Momen bahagia pasangan itu menjadi target karena mereka berasal dari minoritas Syiah Afghanistan, kelompok yang dianggap sesat oleh ISIS.
Bagi Mirwais dan Rehana, perasaan tertekan mereka makin bertambah setelah sebagian kerabat dan teman menyebut mereka bertanggung jawab.
"Suatu hari saya tengah berbelanja dan bertemu perempuan yang kehilangan keluarganya hari itu.
Dia menyebutku pembunuh," ratapnya.
Sejumlah keluarga korban serangan tersebut mulai menganggap pasangan itu "musuh" mereka, dan membuat Mirwais, seorang penjahit, terpaksa menutup tokonya.

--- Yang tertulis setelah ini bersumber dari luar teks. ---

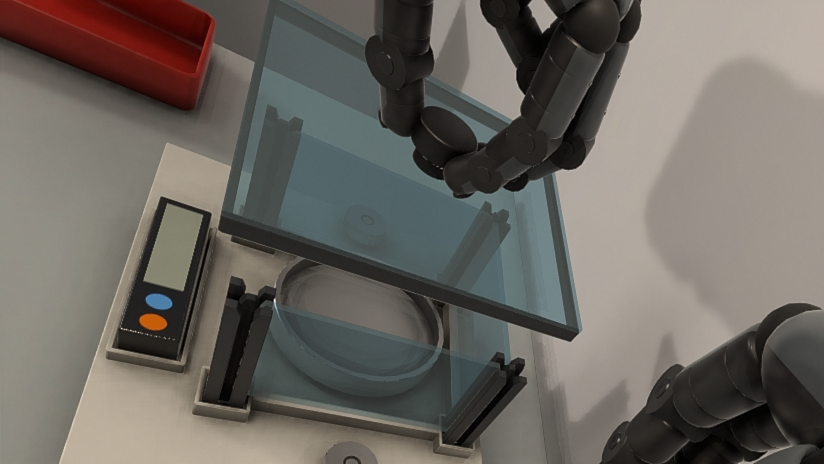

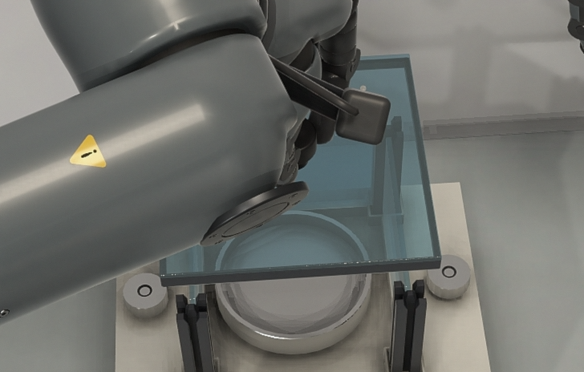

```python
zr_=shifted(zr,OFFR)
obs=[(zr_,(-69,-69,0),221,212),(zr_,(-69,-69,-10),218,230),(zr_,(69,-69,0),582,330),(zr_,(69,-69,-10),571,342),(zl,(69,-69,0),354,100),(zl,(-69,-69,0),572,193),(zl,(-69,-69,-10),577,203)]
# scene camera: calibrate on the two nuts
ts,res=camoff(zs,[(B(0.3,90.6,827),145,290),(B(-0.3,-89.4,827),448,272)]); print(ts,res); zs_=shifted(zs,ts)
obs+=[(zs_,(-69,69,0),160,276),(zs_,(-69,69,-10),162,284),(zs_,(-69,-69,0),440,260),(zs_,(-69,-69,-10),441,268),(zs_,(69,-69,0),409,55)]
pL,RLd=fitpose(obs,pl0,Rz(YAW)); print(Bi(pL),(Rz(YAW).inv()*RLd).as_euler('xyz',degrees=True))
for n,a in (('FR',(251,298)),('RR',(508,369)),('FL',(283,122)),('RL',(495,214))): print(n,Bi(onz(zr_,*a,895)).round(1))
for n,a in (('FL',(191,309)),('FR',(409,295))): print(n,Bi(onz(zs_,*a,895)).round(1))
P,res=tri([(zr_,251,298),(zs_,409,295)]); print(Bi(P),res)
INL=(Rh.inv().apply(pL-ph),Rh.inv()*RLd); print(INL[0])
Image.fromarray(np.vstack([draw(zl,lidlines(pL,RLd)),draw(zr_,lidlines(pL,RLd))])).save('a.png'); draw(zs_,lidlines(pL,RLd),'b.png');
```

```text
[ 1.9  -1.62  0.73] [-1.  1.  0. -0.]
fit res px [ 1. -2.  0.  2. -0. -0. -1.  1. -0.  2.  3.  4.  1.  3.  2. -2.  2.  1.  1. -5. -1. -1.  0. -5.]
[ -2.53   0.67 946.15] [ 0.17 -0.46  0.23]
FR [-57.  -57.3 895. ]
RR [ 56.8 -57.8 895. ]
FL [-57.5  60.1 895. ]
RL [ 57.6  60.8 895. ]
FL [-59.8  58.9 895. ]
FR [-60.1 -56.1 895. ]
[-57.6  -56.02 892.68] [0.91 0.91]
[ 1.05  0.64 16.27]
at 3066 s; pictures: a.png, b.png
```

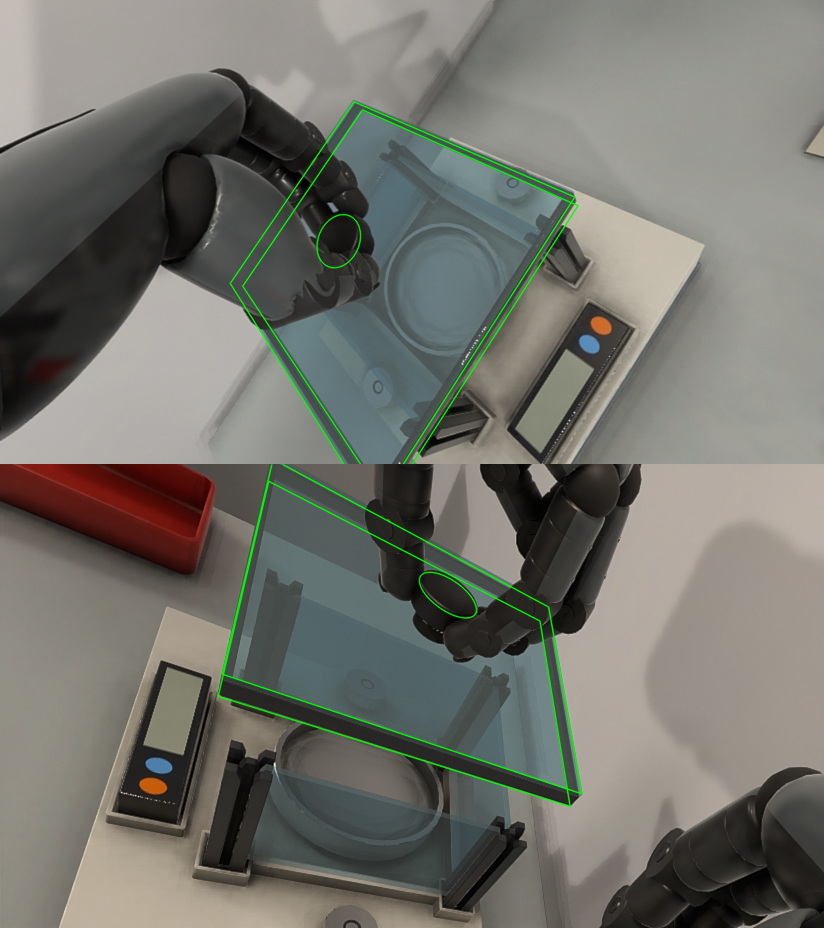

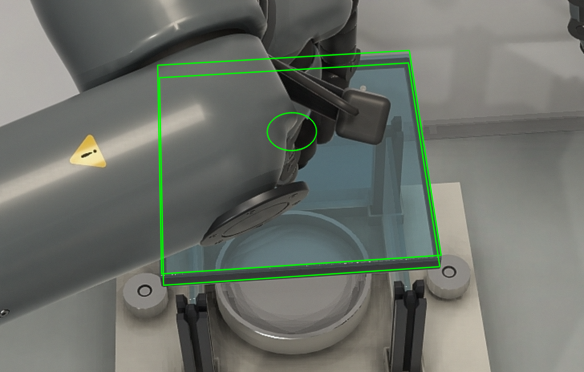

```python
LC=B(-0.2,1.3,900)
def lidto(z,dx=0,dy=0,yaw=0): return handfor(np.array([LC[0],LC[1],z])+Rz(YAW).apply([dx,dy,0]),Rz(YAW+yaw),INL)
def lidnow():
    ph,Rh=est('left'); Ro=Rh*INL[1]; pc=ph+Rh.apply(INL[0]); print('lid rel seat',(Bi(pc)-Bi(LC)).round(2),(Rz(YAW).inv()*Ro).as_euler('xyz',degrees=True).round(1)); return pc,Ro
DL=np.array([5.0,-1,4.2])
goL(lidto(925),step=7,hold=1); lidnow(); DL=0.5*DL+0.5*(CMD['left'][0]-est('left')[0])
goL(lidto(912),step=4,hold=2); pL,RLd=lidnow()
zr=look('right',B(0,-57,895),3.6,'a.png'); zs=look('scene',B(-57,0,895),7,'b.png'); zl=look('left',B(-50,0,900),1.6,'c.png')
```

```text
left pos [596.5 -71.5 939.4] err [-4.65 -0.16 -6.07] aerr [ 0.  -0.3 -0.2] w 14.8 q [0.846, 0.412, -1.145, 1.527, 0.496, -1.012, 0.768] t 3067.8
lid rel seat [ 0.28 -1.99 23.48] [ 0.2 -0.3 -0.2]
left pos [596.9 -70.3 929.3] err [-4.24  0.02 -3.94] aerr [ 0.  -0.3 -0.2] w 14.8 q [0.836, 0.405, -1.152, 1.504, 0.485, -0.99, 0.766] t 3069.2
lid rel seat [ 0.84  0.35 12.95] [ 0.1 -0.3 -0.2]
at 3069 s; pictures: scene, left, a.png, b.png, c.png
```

Sementara Rehana sempat mendapatkan ucapan jika saja dia tak menikah dengan Mirwais, maka serangan dari kelompok terrois itu tak perlu terjadi.

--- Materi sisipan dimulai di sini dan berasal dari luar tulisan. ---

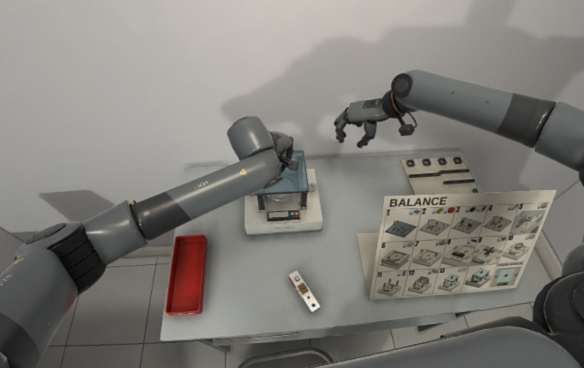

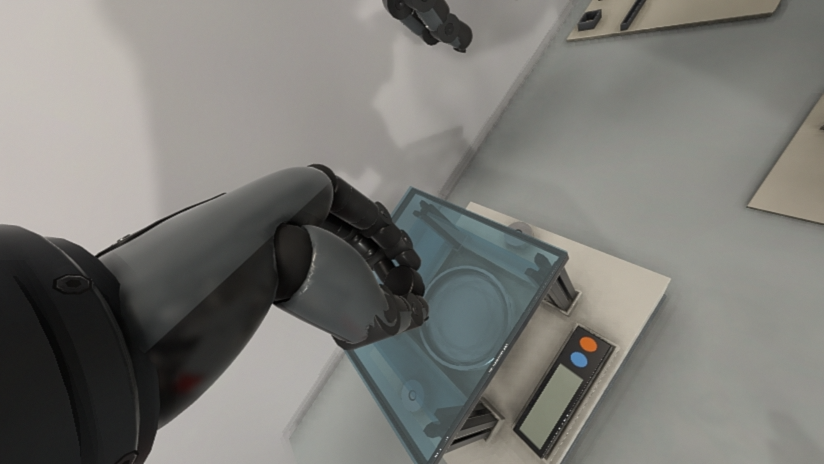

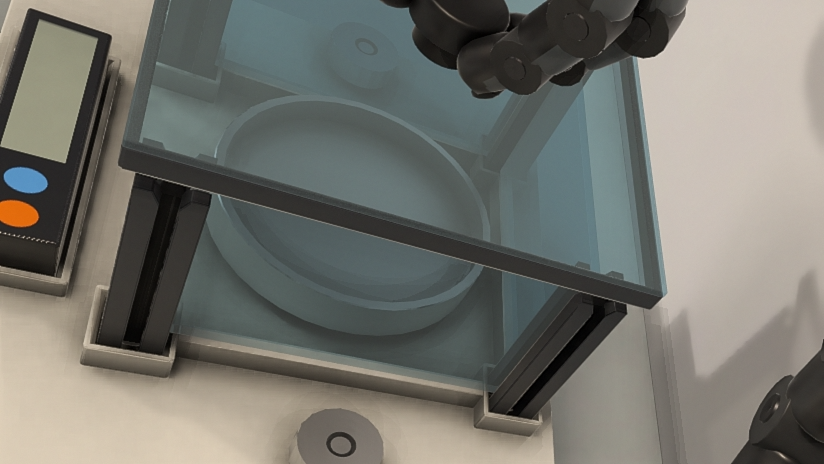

"Setiap orang menyalahkan saya atas apa yang terjadi. Saya hanya diam dan tak mengatakan apa pun," ucapnya dengan suara lembut.

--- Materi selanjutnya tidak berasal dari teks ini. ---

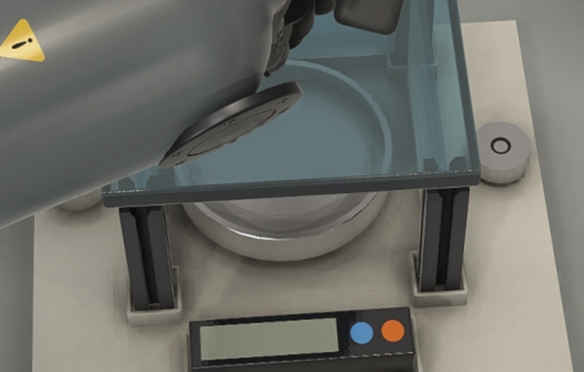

Meski serangannya tidak semasif Taliban, kelompok dengan akronim Arab Daesh itu melancarkan puluhan aksi mematikan di Afghanistan.
Pada Mei, mereka dianggap bertanggung jawab atas serbuan di ruang bersalin di Kabul, di mana 24 perempuan, anak-anak, dan bayi tewas.
Pada awal Agustus ini, kelompok yang pemimpinnya, Abu Bakar al-Baghdadi, terbunuh pada akhir tahun lalu itu menyerang penjara di Jalalabad dan membebaskan ratusan tahanan.
Mirwais mengungkapkan, beberapa pekan sejak insiden, mereka mendengar adanya ledakan di tempat lain.
Saat itu istrinya begitu takut.
Saat ini, Rehana disebut menerima layanan psikologi dari Peace of Mind Afghanistan.
Dia mengaku rasa sakit sejak insiden mulai terobati.